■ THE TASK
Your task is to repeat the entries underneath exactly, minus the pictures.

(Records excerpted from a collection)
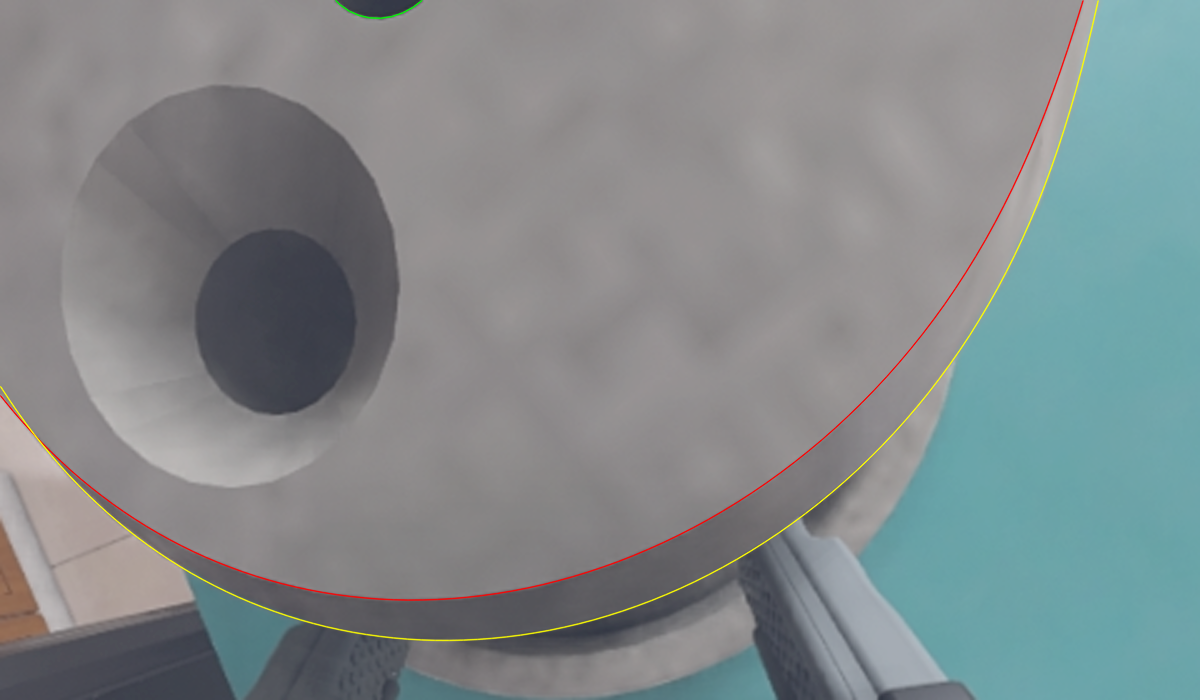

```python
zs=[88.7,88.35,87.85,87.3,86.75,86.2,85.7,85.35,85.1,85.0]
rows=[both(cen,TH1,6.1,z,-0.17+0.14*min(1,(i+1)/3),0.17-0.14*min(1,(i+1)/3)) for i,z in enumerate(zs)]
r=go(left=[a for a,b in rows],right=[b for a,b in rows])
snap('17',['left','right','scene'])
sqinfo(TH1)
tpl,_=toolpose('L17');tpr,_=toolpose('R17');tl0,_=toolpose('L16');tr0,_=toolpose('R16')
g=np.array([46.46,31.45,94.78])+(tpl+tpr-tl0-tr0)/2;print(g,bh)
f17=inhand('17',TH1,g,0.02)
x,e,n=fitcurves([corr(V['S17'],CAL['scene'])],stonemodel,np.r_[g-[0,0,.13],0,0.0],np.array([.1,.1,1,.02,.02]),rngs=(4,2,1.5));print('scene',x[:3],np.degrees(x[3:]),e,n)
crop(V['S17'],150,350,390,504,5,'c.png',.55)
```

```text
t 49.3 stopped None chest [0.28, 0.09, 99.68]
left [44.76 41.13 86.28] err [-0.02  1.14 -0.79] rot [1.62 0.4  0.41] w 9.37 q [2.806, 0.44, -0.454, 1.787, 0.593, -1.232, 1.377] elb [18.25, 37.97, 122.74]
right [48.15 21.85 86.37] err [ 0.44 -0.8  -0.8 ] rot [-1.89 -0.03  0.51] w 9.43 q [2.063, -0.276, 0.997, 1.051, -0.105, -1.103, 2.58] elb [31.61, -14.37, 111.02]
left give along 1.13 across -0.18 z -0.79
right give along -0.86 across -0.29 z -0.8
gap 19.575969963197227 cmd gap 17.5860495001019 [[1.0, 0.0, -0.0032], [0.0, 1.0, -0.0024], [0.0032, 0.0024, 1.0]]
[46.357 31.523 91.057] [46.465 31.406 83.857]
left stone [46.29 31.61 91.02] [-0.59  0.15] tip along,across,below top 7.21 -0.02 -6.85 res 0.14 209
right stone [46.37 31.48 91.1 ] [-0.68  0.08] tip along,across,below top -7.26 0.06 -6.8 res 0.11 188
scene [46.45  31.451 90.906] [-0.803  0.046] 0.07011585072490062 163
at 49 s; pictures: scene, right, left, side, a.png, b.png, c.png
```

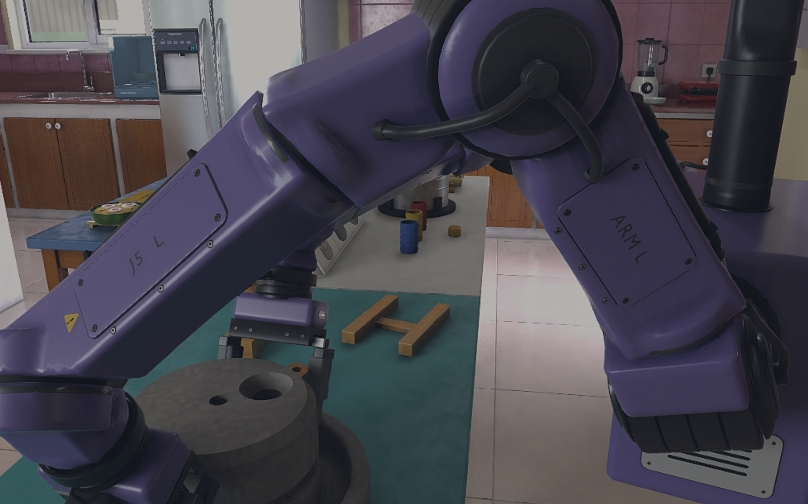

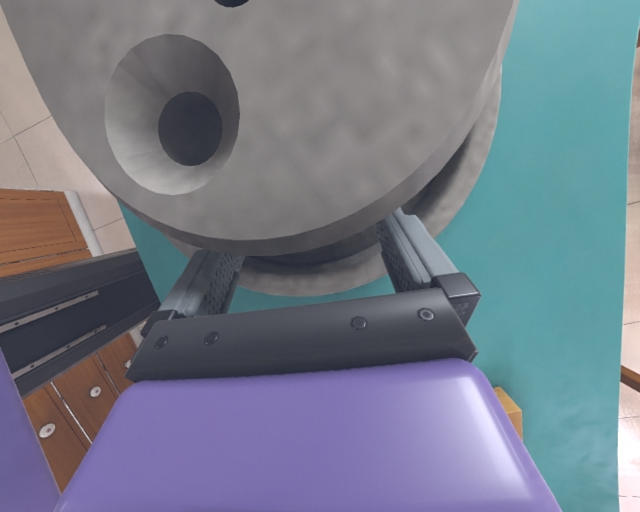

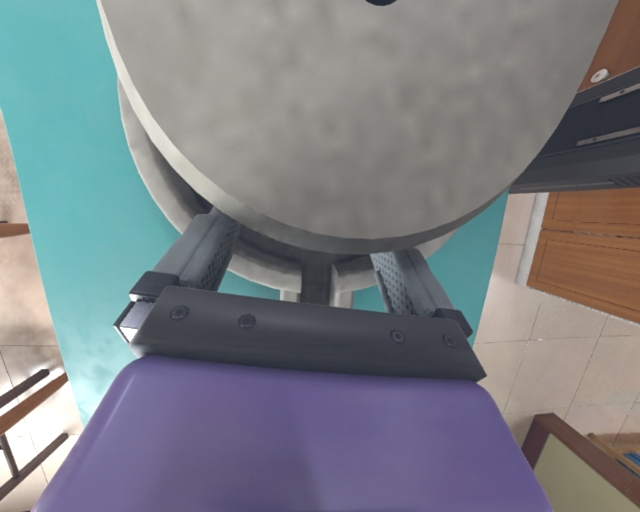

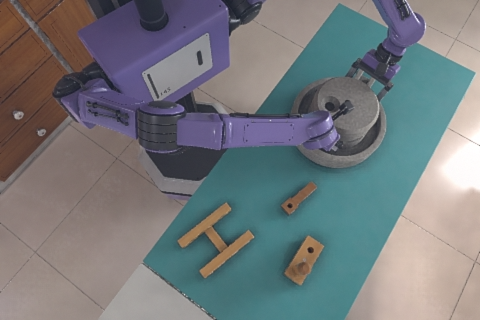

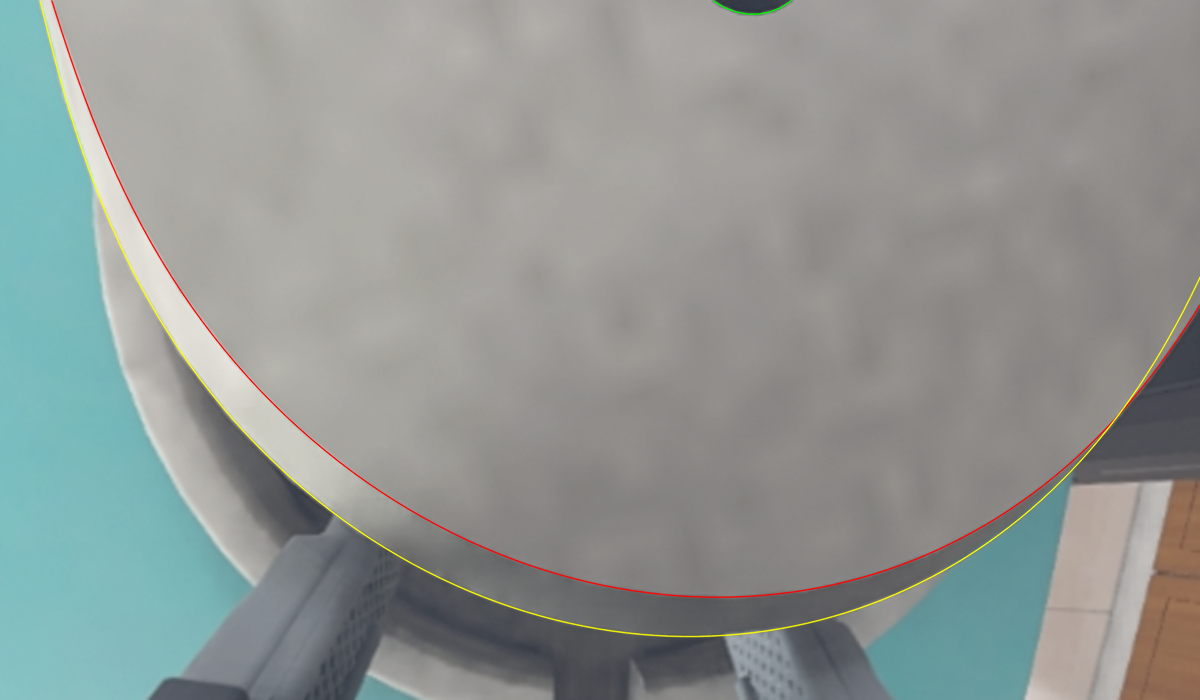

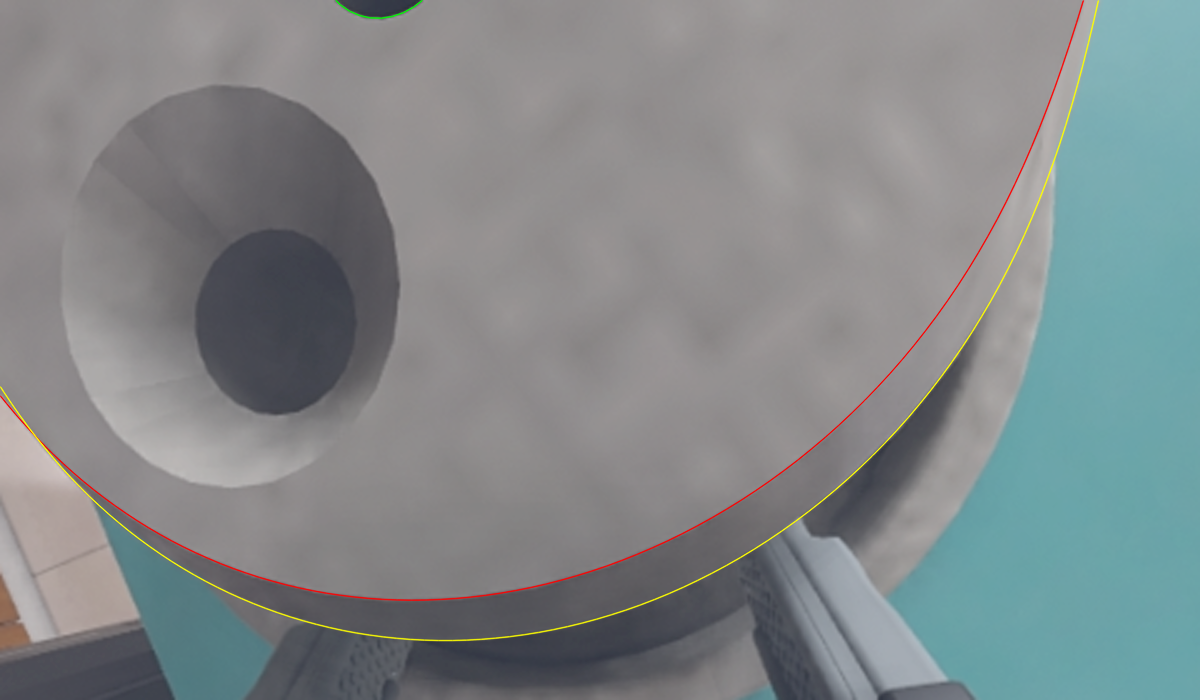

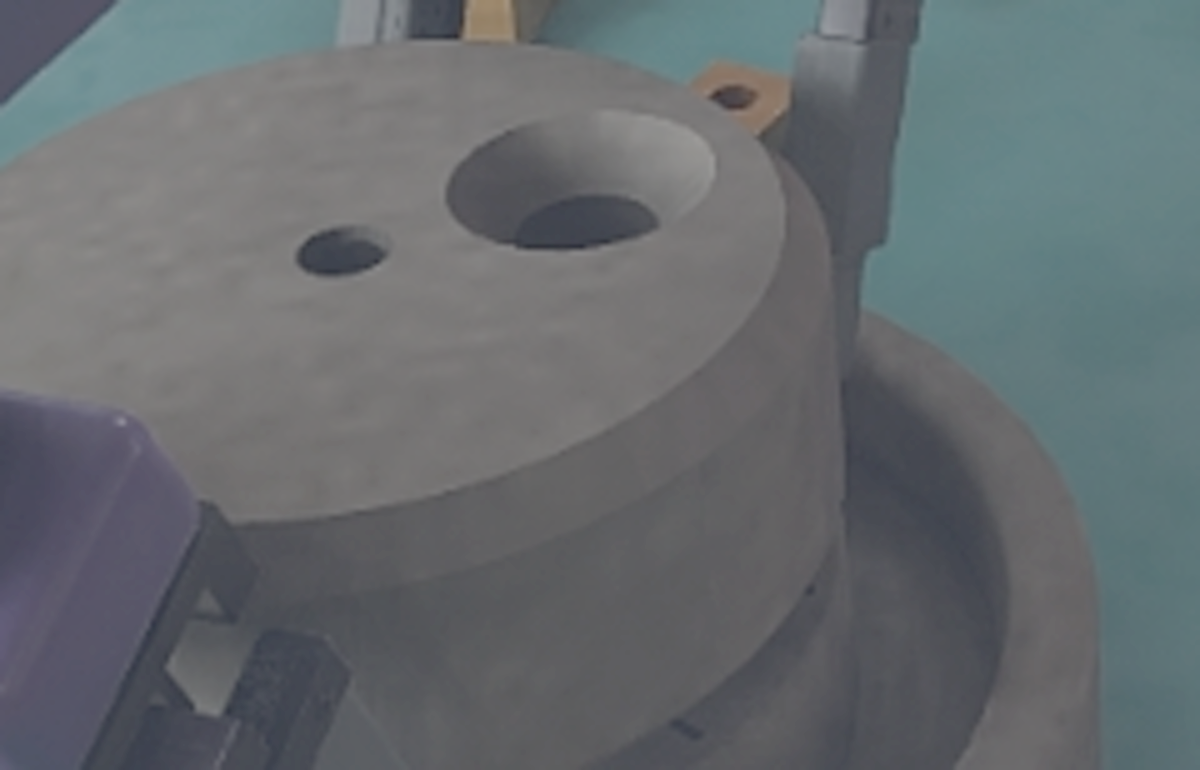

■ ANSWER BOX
```python
zs=[88.7,88.35,87.85,87.3,86.75,86.2,85.7,85.35,85.1,85.0]
rows=[both(cen,TH1,6.1,z,-0.17+0.14*min(1,(i+1)/3),0.17-0.14*min(1,(i+1)/3)) for i,z in enumerate(zs)]
r=go(left=[a for a,b in rows],right=[b for a,b in rows])
snap('17',['left','right','scene'])
sqinfo(TH1)
tpl,_=toolpose('L17');tpr,_=toolpose('R17');tl0,_=toolpose('L16');tr0,_=toolpose('R16')
g=np.array([46.46,31.45,94.78])+(tpl+tpr-tl0-tr0)/2;print(g,bh)
f17=inhand('17',TH1,g,0.02)
x,e,n=fitcurves([corr(V['S17'],CAL['scene'])],stonemodel,np.r_[g-[0,0,.13],0,0.0],np.array([.1,.1,1,.02,.02]),rngs=(4,2,1.5));print('scene',x[:3],np.degrees(x[3:]),e,n)
crop(V['S17'],150,350,390,504,5,'c.png',.55)
```

```text
t 49.3 stopped None chest [0.28, 0.09, 99.68]
left [44.76 41.13 86.28] err [-0.02  1.14 -0.79] rot [1.62 0.4  0.41] w 9.37 q [2.806, 0.44, -0.454, 1.787, 0.593, -1.232, 1.377] elb [18.25, 37.97, 122.74]
right [48.15 21.85 86.37] err [ 0.44 -0.8  -0.8 ] rot [-1.89 -0.03  0.51] w 9.43 q [2.063, -0.276, 0.997, 1.051, -0.105, -1.103, 2.58] elb [31.61, -14.37, 111.02]
left give along 1.13 across -0.18 z -0.79
right give along -0.86 across -0.29 z -0.8
gap 19.575969963197227 cmd gap 17.5860495001019 [[1.0, 0.0, -0.0032], [0.0, 1.0, -0.0024], [0.0032, 0.0024, 1.0]]
[46.357 31.523 91.057] [46.465 31.406 83.857]
left stone [46.29 31.61 91.02] [-0.59  0.15] tip along,across,below top 7.21 -0.02 -6.85 res 0.14 209
right stone [46.37 31.48 91.1 ] [-0.68  0.08] tip along,across,below top -7.26 0.06 -6.8 res 0.11 188
scene [46.45  31.451 90.906] [-0.803  0.046] 0.07011585072490062 163
at 49 s; pictures: scene, right, left, side, a.png, b.png, c.png
```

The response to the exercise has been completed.